Relatives also love to look out for inexpensive items kids like to collect  -- rocks, stamps, baseball cards, colored buttons, state quarters  -- but they need your help in keeping track of current interests. I once remarked to my mother that my 2-year-old was going through a box of Band-Aids a week (often for imaginary wounds). Three days later, an envelope arrived for him full of the Scooby-Doo version I wasn't willing to buy because they were so much more expensive than the plain ones.

Go high-tech. Thanks to e-mail, scanners, and digital cameras, it takes only a little effort to send instant-photo updates to the clan. Five minutes after we get back from Sam's baseball game, his cousins get an e-mailed peek at his first pitch  -- plus a shot of Joe throwing a fit because I won't take him to the concession stand to buy a Ring Pop. The best part: It's reciprocal. As I was writing this paragraph, an e-mail came in with a picture of my niece Katherine wearing a crown as queen of her Spanish class this quarter.

Christine and Gary, parents of three in Morrison, Colorado, go our family one better: Between them they have eight siblings, all with families of their own. After a large get-together, they post their digital photos on a photo-finishing website like Ofoto or Shutterfly, which allows customers to set up an archive of pictures and send e-mail alerts to people who might want to see them. Relatives who don't have a high-quality printer can order prints from the website for less than the cost of traditional reprints and postage.

And don't limit your visual correspondence to photographs: When Henry brings home an especially wonderful piece of artwork from kindergarten, I can scan it and send it straight off to his grandparents, who always call to tell him how beautiful they think it is.

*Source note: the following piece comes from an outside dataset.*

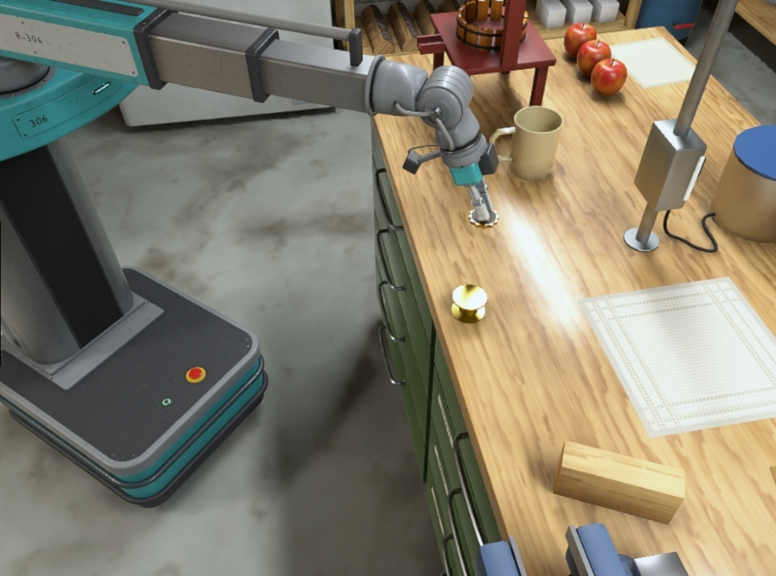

Read, write, and review together. Set up a family book or video club, in which all the close-in-age cousins read the same selection or watch the same movie each month, then call one another afterward to talk about it. Or start a progressive story: Have your child write (or dictate) the "Once upon a time" beginning and then illustrate it. Send the emerging masterpiece off to a grandparent or cousin and have her do the next installment, then pass it to another family member and so on.

You may not wind up with a best-seller, but you'll certainly create something much more important: proof, in loving words and crayoned pictures, of the essential connection between your kids and their kin that will last for many years to come.